Мы также не согласимся с тем, что искать исключительно положительный ее характер является отголоском странностей психики тех, кто этим занят. Потому что уже до нас существовало мнение, что смерть все же полезна, и люди, которые это мнение высказали, не считаются странными. По крайней мере, ни под одним из их бюстов или портретов мы на такую ссылку не натыкались. Речь идет о великих философах, и главную пользу от смерти они видели в том, что она является источником потребности в философствовании, неким ключом зажигания, который включает высокие, отвлеченные от обыденного и земного, размышления. Крутящим моментом в этом повороте ключа считается неодолимый страх смерти, жуткое подсознательное ожидание величественной по безысходной трагичности встречи с холодной и мертвой вечностью. В этой трактовке смерть общепризнанно является олицетворением вечности, наполненным ощущением страха и ужаса перед небытием, которое побуждает к высокой и сложной мыслительной деятельности. Не было бы смерти — не было бы философии.

Мы заранее отказываемся от бюстов и портретов, благодаря чему с легким сердцем позволим себе с этим не согласиться. Прежде всего, состояние страха и ужаса, может быть, и воздействует тонизирующе, но нисколько не ободряюще. Ничего высокого из этого состояния выплеснуться не может. Парализующее и стрессовое состояние страха — вряд ли хороший помощник для продуктивного поиска светлых истин. Отсюда только один путь: к пессимизму и отрицанию, поскольку смерть универсально отрицает любого мыслителя, а как следствие, и то, что он успевает намыслить к тому времени, когда она его выключит, как радио.

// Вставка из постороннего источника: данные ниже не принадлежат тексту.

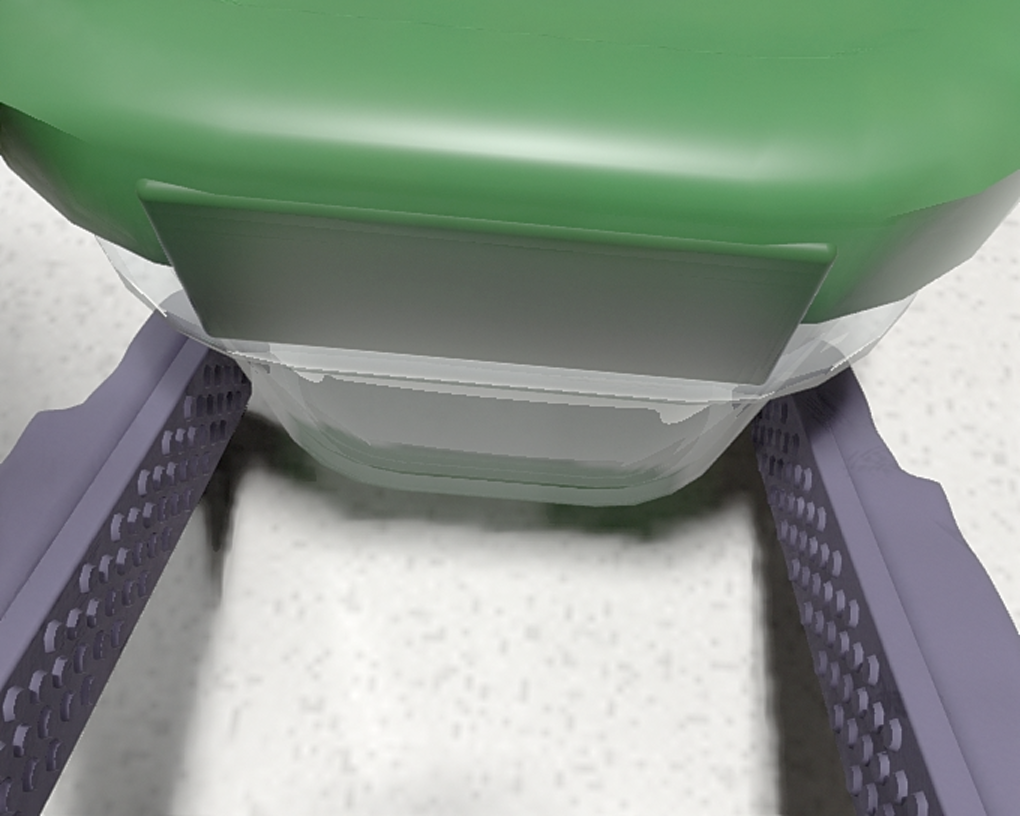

Еще Авиценна показал, что пышущий здоровьем барашек необратимо хиреет и помирает только оттого, что рядом с его загончиком устанавливается клетка с волком. Находясь рядом с таким волком, как смерть, барашек любой мысли так же должен хиреть и обессилеть. А зачем такая философия? И без нее бывает достаточно тошно временами.

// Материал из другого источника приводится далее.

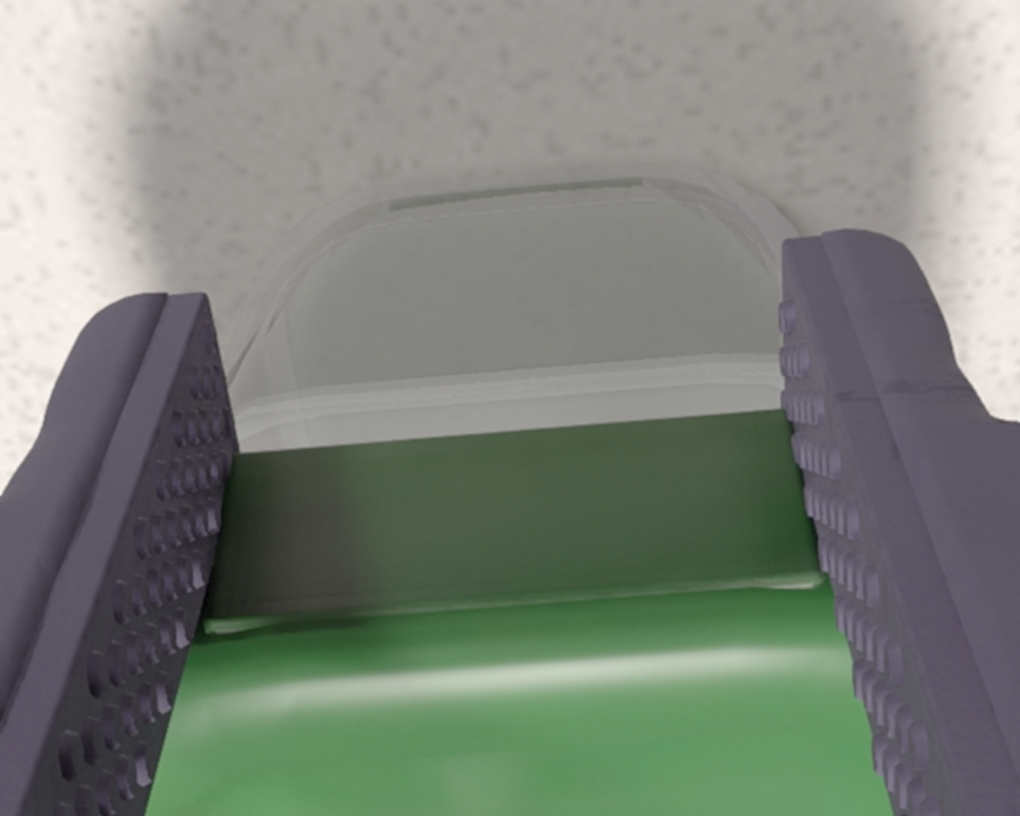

Понятно, что каменщик должен хвалить землетрясение: работы привалит после разрушений много. В этом смысле от землетрясений есть несомненная польза. Для каменщика. Но все остальные, не каменщики, с удовольствием обошлись бы без его ударного труда на почве таких печальных обстоятельств. В данном случае каждый квадратный метр его кладки нас радовал бы только относительно того, что стало лучше по отношению к тому, что было совсем плохо. Но чистой радости, как в случае постройки дома не в порядке восстановления его из праха, мы не испытывали бы. Так же и та философия, которая порождена страхом и ужасом, никак не может нам приносить чистой радости, поскольку никакая техника ума не заслонит собой животного оцепенения от мысли, что в недалеком будущем состоится вынос тела. Нашего собственного.

Кроме того, какой смысл вообще философствовать, если не о жизни? Ведь именно из-за нее весь сыр-бор разгорается в философских спорах. Философия — это и есть непосредственно наука о жизни. А какой смысл о ней, о жизни философствовать, если ее надо успеть прожить один раз? Рассматривая жизнь, как хроническую болезнь со смертельным исходом, чем подобало бы больше заниматься — успеть пожить или успеть подумать, как надо пожить? Если человек, считающий, что со смертью он исчезнет навсегда, не живет жизнью, а только думает о ней, то, следовательно, тем самым отрицает саму жизнь и ничего ценного для себя в ее простых радостях не нашел. А если он в ней ничего не понял, то зачем философствовать? Отказываясь от женщины вообще, например, следовало бы собирать лавры в умствованиях о нестандартных формах сексуального удовлетворения, а не в высоких платонических рассуждениях о женщинах-любовницах.